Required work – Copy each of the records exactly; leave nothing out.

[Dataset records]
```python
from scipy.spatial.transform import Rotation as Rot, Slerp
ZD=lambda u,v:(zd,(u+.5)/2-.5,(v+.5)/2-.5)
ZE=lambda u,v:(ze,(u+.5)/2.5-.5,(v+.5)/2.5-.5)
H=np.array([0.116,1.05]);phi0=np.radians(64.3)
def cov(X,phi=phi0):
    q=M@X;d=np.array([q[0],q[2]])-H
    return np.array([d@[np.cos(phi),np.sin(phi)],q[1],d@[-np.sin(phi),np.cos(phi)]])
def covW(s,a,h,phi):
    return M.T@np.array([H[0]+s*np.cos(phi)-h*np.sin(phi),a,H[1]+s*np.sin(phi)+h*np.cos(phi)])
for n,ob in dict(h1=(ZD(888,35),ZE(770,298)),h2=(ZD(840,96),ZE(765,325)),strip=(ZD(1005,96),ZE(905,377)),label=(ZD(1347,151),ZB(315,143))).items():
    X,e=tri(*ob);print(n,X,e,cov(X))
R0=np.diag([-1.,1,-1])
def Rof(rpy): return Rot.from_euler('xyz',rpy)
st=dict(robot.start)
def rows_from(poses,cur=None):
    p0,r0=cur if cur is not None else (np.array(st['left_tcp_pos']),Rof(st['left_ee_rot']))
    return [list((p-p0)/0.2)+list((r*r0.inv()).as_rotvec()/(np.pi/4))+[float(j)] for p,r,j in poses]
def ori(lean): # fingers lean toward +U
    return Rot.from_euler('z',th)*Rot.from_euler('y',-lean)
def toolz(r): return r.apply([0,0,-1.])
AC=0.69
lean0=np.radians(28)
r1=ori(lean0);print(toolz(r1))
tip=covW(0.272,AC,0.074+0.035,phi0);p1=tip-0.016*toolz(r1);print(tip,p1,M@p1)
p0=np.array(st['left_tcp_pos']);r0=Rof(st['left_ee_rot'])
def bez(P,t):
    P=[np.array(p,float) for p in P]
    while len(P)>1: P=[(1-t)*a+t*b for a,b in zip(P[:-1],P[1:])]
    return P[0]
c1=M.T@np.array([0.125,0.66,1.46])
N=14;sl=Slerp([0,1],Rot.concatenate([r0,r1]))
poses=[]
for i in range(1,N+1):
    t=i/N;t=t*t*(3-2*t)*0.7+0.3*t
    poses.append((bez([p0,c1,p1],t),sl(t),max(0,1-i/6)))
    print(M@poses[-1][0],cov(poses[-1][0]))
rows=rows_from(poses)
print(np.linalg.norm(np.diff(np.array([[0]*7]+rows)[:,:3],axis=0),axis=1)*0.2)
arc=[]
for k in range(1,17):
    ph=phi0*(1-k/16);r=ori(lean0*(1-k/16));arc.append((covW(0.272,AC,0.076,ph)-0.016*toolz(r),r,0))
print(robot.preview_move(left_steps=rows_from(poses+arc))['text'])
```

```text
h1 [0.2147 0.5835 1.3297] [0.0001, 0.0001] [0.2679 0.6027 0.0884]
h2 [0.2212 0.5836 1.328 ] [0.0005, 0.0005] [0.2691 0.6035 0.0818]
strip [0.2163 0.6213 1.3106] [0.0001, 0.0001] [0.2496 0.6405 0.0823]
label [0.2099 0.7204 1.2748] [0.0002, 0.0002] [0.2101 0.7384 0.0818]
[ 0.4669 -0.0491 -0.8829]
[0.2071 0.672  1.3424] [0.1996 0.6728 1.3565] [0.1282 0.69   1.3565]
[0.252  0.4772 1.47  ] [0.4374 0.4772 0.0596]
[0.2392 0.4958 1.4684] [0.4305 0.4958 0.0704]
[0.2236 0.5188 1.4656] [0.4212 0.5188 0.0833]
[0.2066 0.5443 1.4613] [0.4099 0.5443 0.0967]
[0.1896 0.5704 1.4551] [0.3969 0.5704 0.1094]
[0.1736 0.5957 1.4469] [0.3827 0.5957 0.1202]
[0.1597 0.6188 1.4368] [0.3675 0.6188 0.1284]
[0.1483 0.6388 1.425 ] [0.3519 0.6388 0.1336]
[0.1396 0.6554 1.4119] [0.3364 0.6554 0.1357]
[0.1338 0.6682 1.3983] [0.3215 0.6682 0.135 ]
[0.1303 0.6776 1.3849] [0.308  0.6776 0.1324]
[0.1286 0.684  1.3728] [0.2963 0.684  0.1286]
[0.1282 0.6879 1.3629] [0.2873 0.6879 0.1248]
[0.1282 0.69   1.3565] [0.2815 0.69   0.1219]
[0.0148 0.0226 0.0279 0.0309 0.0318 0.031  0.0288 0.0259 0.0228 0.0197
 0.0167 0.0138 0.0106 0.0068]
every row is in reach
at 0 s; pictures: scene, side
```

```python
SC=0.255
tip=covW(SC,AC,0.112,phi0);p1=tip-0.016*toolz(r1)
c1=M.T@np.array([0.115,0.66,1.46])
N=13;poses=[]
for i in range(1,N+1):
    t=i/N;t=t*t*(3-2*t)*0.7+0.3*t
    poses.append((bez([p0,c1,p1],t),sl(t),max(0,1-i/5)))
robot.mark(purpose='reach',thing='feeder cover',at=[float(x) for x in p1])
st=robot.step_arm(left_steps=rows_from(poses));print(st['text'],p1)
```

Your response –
```python
from scipy.spatial.transform import Rotation as Rot, Slerp
ZD=lambda u,v:(zd,(u+.5)/2-.5,(v+.5)/2-.5)
ZE=lambda u,v:(ze,(u+.5)/2.5-.5,(v+.5)/2.5-.5)
H=np.array([0.116,1.05]);phi0=np.radians(64.3)
def cov(X,phi=phi0):
    q=M@X;d=np.array([q[0],q[2]])-H
    return np.array([d@[np.cos(phi),np.sin(phi)],q[1],d@[-np.sin(phi),np.cos(phi)]])
def covW(s,a,h,phi):
    return M.T@np.array([H[0]+s*np.cos(phi)-h*np.sin(phi),a,H[1]+s*np.sin(phi)+h*np.cos(phi)])
for n,ob in dict(h1=(ZD(888,35),ZE(770,298)),h2=(ZD(840,96),ZE(765,325)),strip=(ZD(1005,96),ZE(905,377)),label=(ZD(1347,151),ZB(315,143))).items():
    X,e=tri(*ob);print(n,X,e,cov(X))
R0=np.diag([-1.,1,-1])
def Rof(rpy): return Rot.from_euler('xyz',rpy)
st=dict(robot.start)
def rows_from(poses,cur=None):
    p0,r0=cur if cur is not None else (np.array(st['left_tcp_pos']),Rof(st['left_ee_rot']))
    return [list((p-p0)/0.2)+list((r*r0.inv()).as_rotvec()/(np.pi/4))+[float(j)] for p,r,j in poses]
def ori(lean): # fingers lean toward +U
    return Rot.from_euler('z',th)*Rot.from_euler('y',-lean)
def toolz(r): return r.apply([0,0,-1.])
AC=0.69
lean0=np.radians(28)
r1=ori(lean0);print(toolz(r1))
tip=covW(0.272,AC,0.074+0.035,phi0);p1=tip-0.016*toolz(r1);print(tip,p1,M@p1)
p0=np.array(st['left_tcp_pos']);r0=Rof(st['left_ee_rot'])
def bez(P,t):
    P=[np.array(p,float) for p in P]
    while len(P)>1: P=[(1-t)*a+t*b for a,b in zip(P[:-1],P[1:])]
    return P[0]
c1=M.T@np.array([0.125,0.66,1.46])
N=14;sl=Slerp([0,1],Rot.concatenate([r0,r1]))
poses=[]
for i in range(1,N+1):
    t=i/N;t=t*t*(3-2*t)*0.7+0.3*t
    poses.append((bez([p0,c1,p1],t),sl(t),max(0,1-i/6)))
    print(M@poses[-1][0],cov(poses[-1][0]))
rows=rows_from(poses)
print(np.linalg.norm(np.diff(np.array([[0]*7]+rows)[:,:3],axis=0),axis=1)*0.2)
arc=[]
for k in range(1,17):
    ph=phi0*(1-k/16);r=ori(lean0*(1-k/16));arc.append((covW(0.272,AC,0.076,ph)-0.016*toolz(r),r,0))
print(robot.preview_move(left_steps=rows_from(poses+arc))['text'])
```

```text
h1 [0.2147 0.5835 1.3297] [0.0001, 0.0001] [0.2679 0.6027 0.0884]
h2 [0.2212 0.5836 1.328 ] [0.0005, 0.0005] [0.2691 0.6035 0.0818]
strip [0.2163 0.6213 1.3106] [0.0001, 0.0001] [0.2496 0.6405 0.0823]
label [0.2099 0.7204 1.2748] [0.0002, 0.0002] [0.2101 0.7384 0.0818]
[ 0.4669 -0.0491 -0.8829]
[0.2071 0.672  1.3424] [0.1996 0.6728 1.3565] [0.1282 0.69   1.3565]
[0.252  0.4772 1.47  ] [0.4374 0.4772 0.0596]
[0.2392 0.4958 1.4684] [0.4305 0.4958 0.0704]
[0.2236 0.5188 1.4656] [0.4212 0.5188 0.0833]
[0.2066 0.5443 1.4613] [0.4099 0.5443 0.0967]
[0.1896 0.5704 1.4551] [0.3969 0.5704 0.1094]
[0.1736 0.5957 1.4469] [0.3827 0.5957 0.1202]
[0.1597 0.6188 1.4368] [0.3675 0.6188 0.1284]
[0.1483 0.6388 1.425 ] [0.3519 0.6388 0.1336]
[0.1396 0.6554 1.4119] [0.3364 0.6554 0.1357]
[0.1338 0.6682 1.3983] [0.3215 0.6682 0.135 ]
[0.1303 0.6776 1.3849] [0.308  0.6776 0.1324]
[0.1286 0.684  1.3728] [0.2963 0.684  0.1286]
[0.1282 0.6879 1.3629] [0.2873 0.6879 0.1248]
[0.1282 0.69   1.3565] [0.2815 0.69   0.1219]
[0.0148 0.0226 0.0279 0.0309 0.0318 0.031  0.0288 0.0259 0.0228 0.0197
 0.0167 0.0138 0.0106 0.0068]
every row is in reach
at 0 s; pictures: scene, side
```

```python
SC=0.255
tip=covW(SC,AC,0.112,phi0);p1=tip-0.016*toolz(r1)
c1=M.T@np.array([0.115,0.66,1.46])
N=13;poses=[]
for i in range(1,N+1):
    t=i/N;t=t*t*(3-2*t)*0.7+0.3*t
    poses.append((bez([p0,c1,p1],t),sl(t),max(0,1-i/5)))
robot.mark(purpose='reach',thing='feeder cover',at=[float(x) for x in p1])
st=robot.step_arm(left_steps=rows_from(poses));print(st['text'],p1)
```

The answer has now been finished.